7.1.5 Resource Handlers

Each Resource Handler implements one (and only one) HTTP operation. It is important to understand how Resource Handler implementations are mapped to traditional Create, Read, Update, Delete (CRUD) operations.

GET
Retrieves a representation of a resource, equivalent to a SQL SELECT statement.
POST
Creates a new resource or adds a resource to a collection, equivalent to a SQL INSERT statement.
PUT
Updates the values an existing resource, equivalent to a SQL UPDATE statement.
DELETE
Deletes an existing resource, equivalent to a SQL DELETE statement.

7.1.6 Example RESTful Service

Use Resource Modules, Resource Templates, and Resource Handlers, to configure RESTful Services as implemented by Oracle REST Data Services (ORDS).

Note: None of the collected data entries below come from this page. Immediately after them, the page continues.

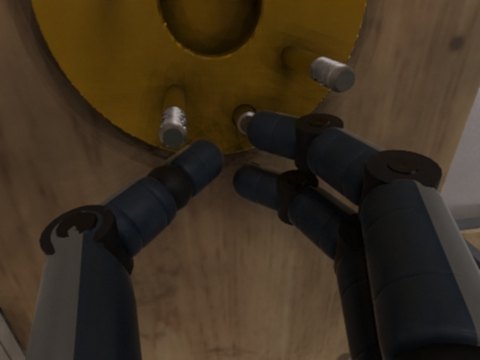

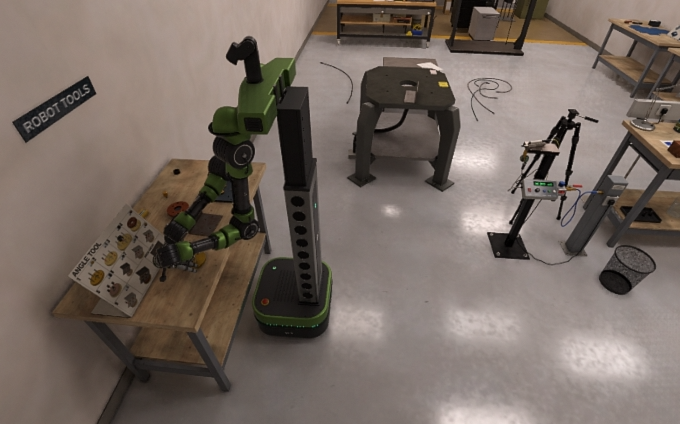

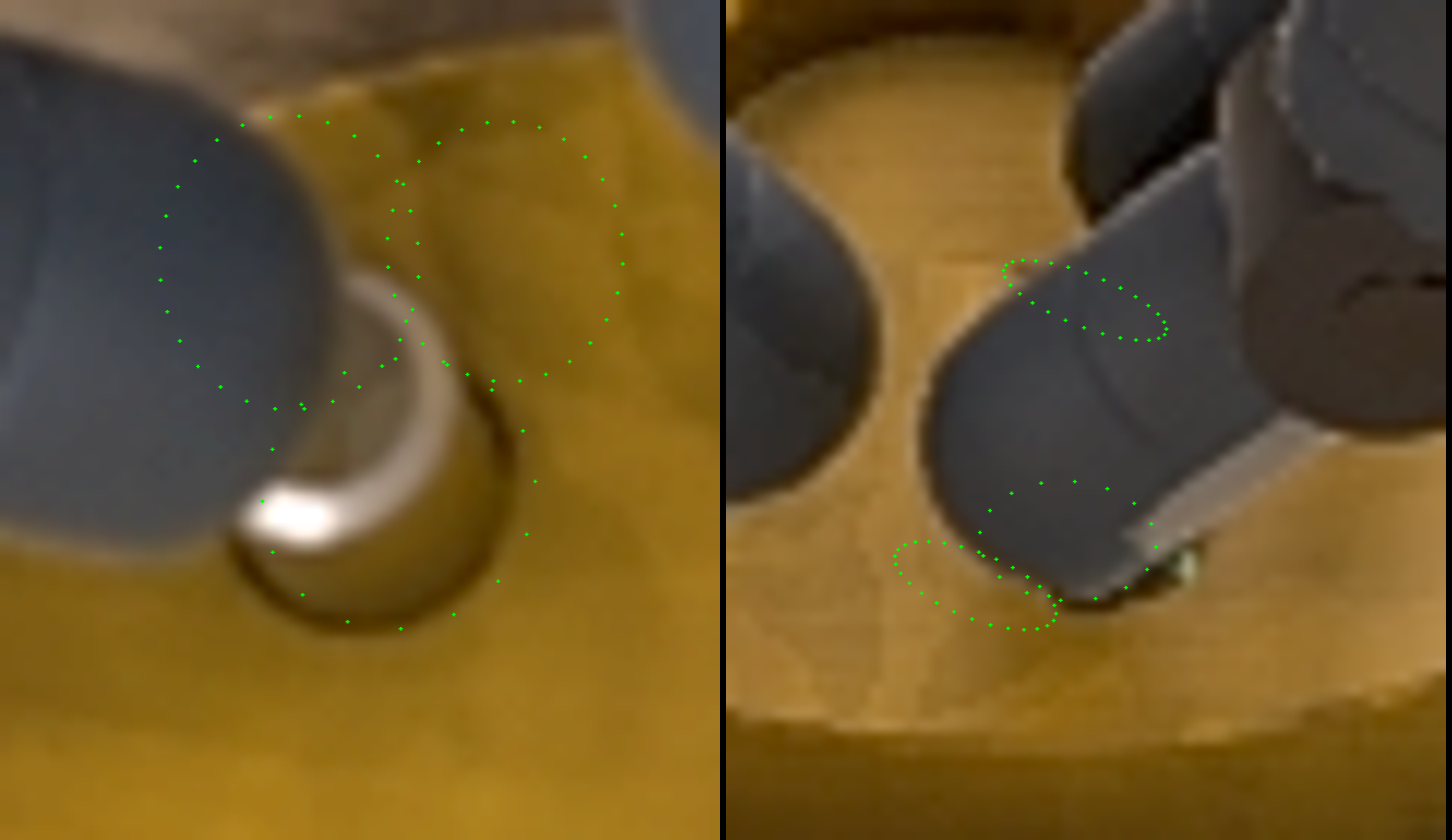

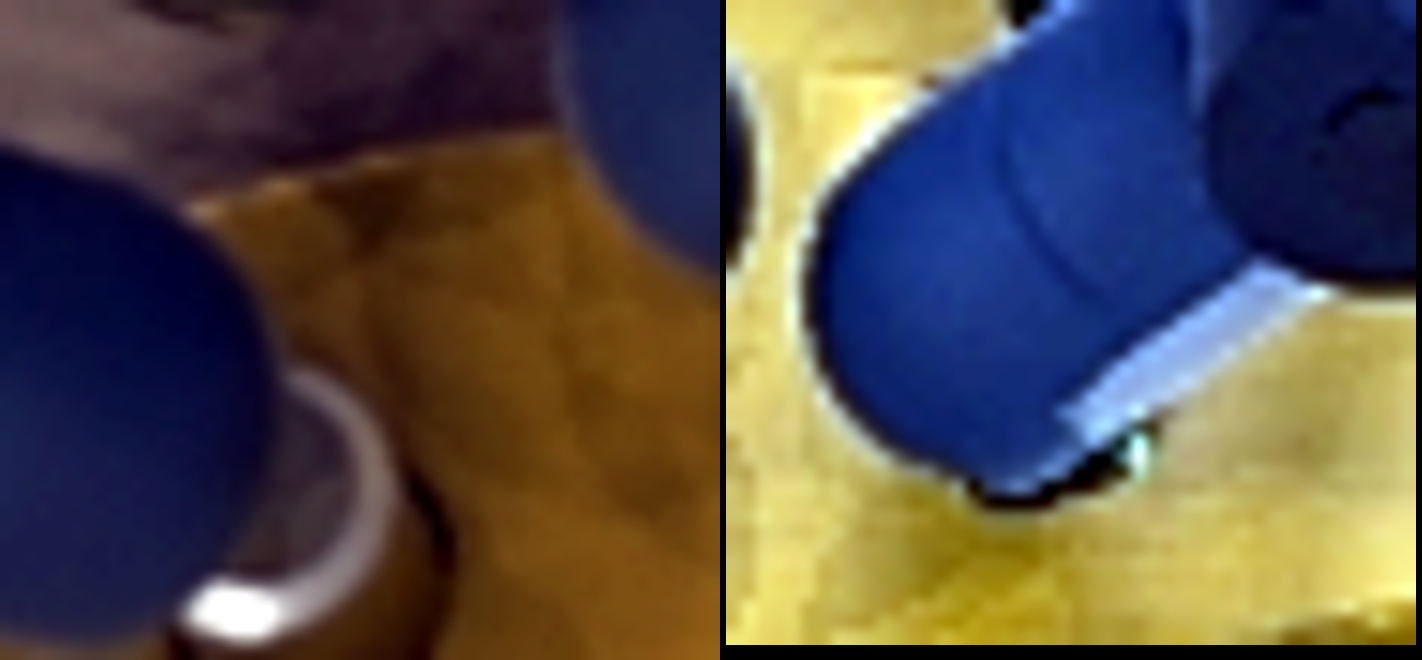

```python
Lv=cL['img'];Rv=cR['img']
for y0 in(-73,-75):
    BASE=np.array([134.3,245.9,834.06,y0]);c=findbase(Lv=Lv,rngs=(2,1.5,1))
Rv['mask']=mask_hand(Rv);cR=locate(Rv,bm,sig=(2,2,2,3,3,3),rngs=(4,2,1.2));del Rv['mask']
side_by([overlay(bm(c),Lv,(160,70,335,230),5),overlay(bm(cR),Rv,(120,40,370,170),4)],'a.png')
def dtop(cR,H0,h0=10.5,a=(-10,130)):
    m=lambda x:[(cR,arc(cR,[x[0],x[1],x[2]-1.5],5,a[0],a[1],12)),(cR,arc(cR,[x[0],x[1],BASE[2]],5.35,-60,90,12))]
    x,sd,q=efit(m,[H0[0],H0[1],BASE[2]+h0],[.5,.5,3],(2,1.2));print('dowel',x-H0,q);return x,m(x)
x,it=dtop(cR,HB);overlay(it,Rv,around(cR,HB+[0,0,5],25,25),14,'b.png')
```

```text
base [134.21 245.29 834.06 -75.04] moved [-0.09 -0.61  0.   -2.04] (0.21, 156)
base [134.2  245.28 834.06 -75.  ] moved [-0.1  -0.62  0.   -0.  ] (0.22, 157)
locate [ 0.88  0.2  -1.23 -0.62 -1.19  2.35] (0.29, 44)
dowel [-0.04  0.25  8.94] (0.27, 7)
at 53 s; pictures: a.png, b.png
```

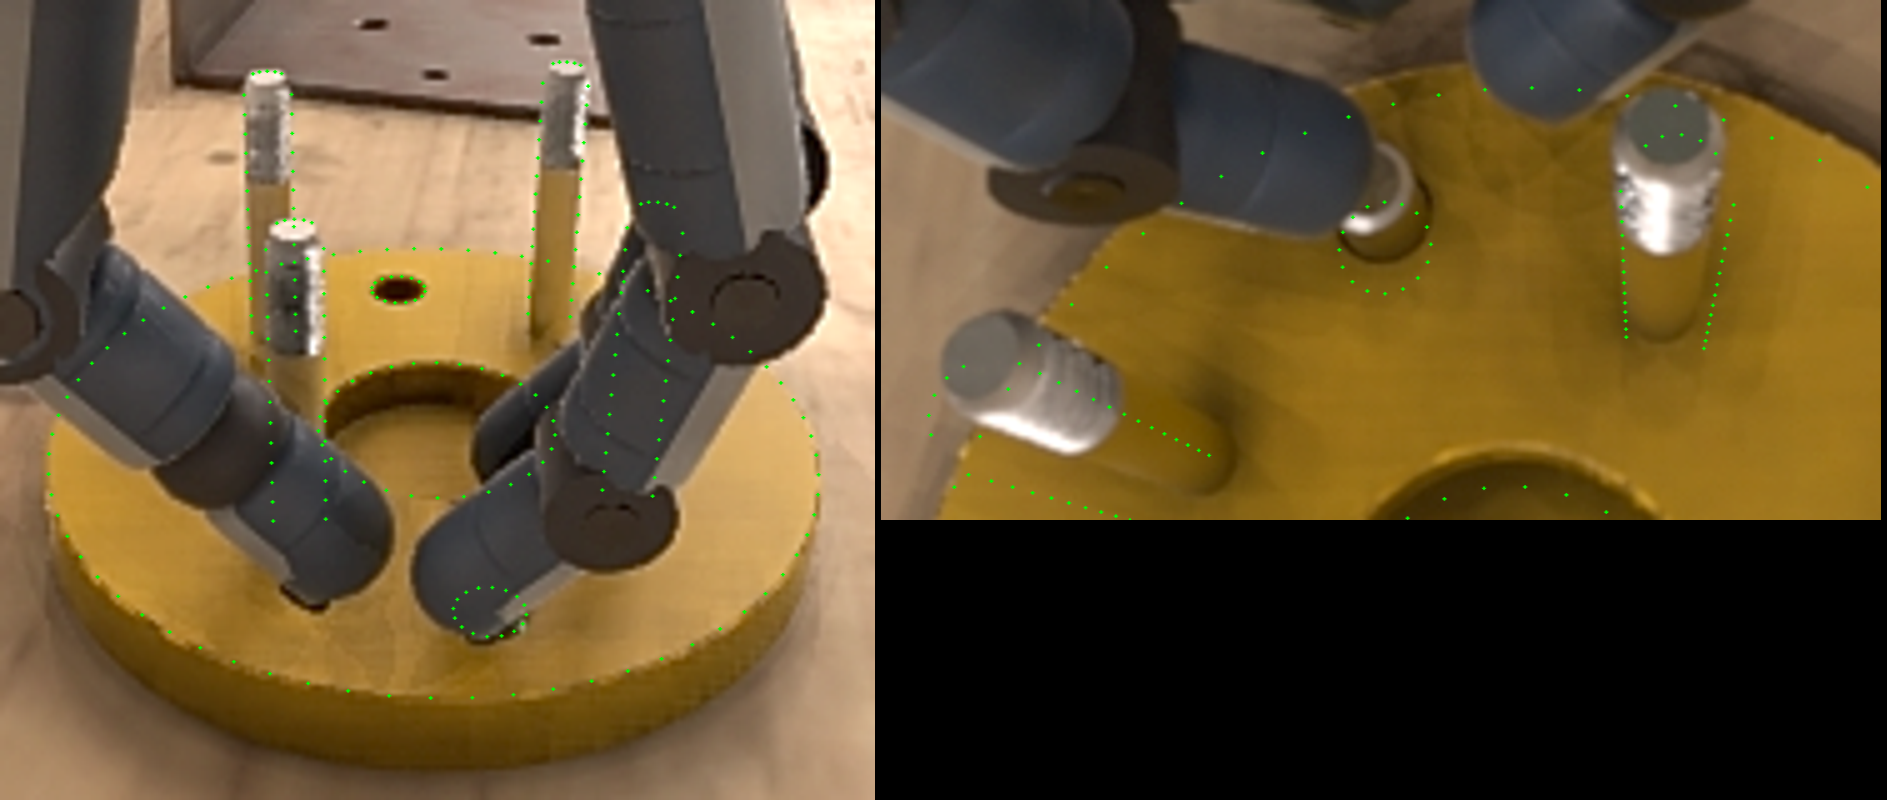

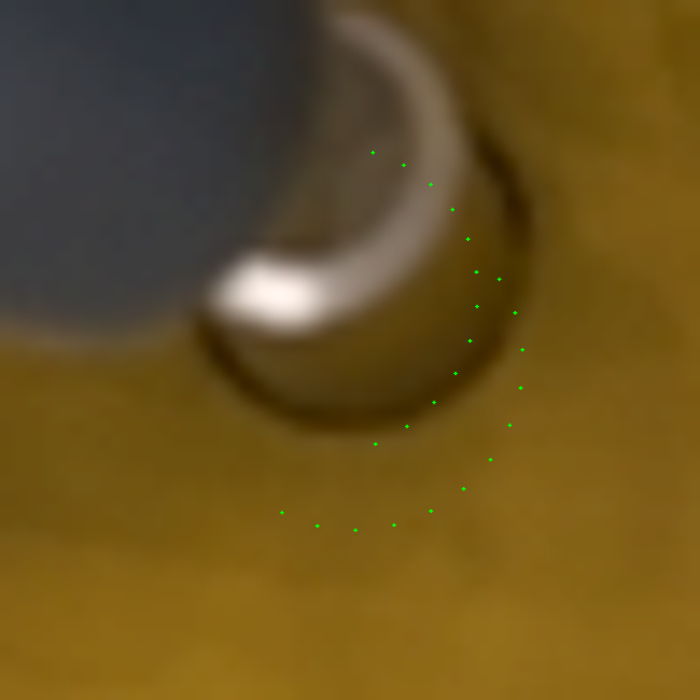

Example 7-2 Complete Resource Template

http://server.com/ords/anyco/hr/employees/7978

Where:


http://server_URL/ords_alias/schema_alias/base_path/module_base_path/URI_template/:bind_variable

A functionally complete Resource Template implements the ability to retrieve a specific employee's details by passing in the employee id. The Resource Template's URI Pattern is employees/:id. A Resource Handler is implemented using the GET operation and the following logic:

select empno, ename, dept from emp where empno = :id 

When calling the RESTful Service, access the service using the server path, base path and URI Template and providing a static value for the employee id as:

http://server.com/ords/anyco/hr/employees/7978
Server Path
http://server.com/
ORDS Alias
/ords/
Schema Alias
/anyco/
Base Path
/hr/
URI Template
employees/7978

When this particular URL is called using an HTTP GET, the service returns the result of the SQL Statement listed above. The format in which the data is returned depends upon the full definition of the Resource Handler.

Note:

A Resource Template is considered functionally incomplete if it does not implement at least one Resource Handler.

See Also:

7.1.7 RESTful Services Terminology

Terminology used in Application Express and other Oracle tools to reference the different components that make up a RESTful Service.

Base Path
A case sensitive base path that is used to access a RESTful Service. This base path for the module is appended to the server path and the Schema Alias for the underlying Oracle schema. The base path must be unique within the schema.
HTTP Operation
HyperText Transport Protocol (HTTP) defines standard methods that can be performed on resources: GET, POST, PUT, and DELETE.
Resource Handler
Provides the logic required to service a specific HTTP operation for a specific resource template.
Resource Module
A container that is used to group related RESTful Services together.
Resource Template
An individual RESTful Service that is able to service requests for some set of Universal Resource Identifiers (URIs ). The URI Pattern of the Resource Template defines the set of URIs.
RESTful Service
An HTTP web service that conforms to the tenets of the RESTful architectural style.
Schema Alias
When enabling an Oracle schema for use with RESTful services, an alias is required. The case sensitive Schema Alias is used to form the URL and appended to the server path prior to the Base Path and URI pattern.
URI pattern

A case sensitive path used to access the specific resource and can be either a Route Pattern or a URI Template. The URI Pattern for the resource is appended to the server path and Resource Module Base Path. The URI Pattern may also include a bind variable appended after a forward slash. This allows a value to be passed to the service as part of the URI. The bind variable syntax prefixes the variable name with a colon (:).

  • Route Pattern - a pattern that focuses on decomposing the path portion of a URI into its component parts. For example, a pattern of /:object/:id? will
match /emp/101 (matches a request for the item in the emp resource with id of 101) and also match /emp/ (matches a request for the emp resource, because the :id parameter is annotated with the ? modifier, which indicates that the id parameter is optional).

  • URI Template - a simple grammar that defines the specific patterns of URIs that a given resource template can handle. For example, the pattern employees/:id matches any URI whose path begins with employees/, such as employees/2560.